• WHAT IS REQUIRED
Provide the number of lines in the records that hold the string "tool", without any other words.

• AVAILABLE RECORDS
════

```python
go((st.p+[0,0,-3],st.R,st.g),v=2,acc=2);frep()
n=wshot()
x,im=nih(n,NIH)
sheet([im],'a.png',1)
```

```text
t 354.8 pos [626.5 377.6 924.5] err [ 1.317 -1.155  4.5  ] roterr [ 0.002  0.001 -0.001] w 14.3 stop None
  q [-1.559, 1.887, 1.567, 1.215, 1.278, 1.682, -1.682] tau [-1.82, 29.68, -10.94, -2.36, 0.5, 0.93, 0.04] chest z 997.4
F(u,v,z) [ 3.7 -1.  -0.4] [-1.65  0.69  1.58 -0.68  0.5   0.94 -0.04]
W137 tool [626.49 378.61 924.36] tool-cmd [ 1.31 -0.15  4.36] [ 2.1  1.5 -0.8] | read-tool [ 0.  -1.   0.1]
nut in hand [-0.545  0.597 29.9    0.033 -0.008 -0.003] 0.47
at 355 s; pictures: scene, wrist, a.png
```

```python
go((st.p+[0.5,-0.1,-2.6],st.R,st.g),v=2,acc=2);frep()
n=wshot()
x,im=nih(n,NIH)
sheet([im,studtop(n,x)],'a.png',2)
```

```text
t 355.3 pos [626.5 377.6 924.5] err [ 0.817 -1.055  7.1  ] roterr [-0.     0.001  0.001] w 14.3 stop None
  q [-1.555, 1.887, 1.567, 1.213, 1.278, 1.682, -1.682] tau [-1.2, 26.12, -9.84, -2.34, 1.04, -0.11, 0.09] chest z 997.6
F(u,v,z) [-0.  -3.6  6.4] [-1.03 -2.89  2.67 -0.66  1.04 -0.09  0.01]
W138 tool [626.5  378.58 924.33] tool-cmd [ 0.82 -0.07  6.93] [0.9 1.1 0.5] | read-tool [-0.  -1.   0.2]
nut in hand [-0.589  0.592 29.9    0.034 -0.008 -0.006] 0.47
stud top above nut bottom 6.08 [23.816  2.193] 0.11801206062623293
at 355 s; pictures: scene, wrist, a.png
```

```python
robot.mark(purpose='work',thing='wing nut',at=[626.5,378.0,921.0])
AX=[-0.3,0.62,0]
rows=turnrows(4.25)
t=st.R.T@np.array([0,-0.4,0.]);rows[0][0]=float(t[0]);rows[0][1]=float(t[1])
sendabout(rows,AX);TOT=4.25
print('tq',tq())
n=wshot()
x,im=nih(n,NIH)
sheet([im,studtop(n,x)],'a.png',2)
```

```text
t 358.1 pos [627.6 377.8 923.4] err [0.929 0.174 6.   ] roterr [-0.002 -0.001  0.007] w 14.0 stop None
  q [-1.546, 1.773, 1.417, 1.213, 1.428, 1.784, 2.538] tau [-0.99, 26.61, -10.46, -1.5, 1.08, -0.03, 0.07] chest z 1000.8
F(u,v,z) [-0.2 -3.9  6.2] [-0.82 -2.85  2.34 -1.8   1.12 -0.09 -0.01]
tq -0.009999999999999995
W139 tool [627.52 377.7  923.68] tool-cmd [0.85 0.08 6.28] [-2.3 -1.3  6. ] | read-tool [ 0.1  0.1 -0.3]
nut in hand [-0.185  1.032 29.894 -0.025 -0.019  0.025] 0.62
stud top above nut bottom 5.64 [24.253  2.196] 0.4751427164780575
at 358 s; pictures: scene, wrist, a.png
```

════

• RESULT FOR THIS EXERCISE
3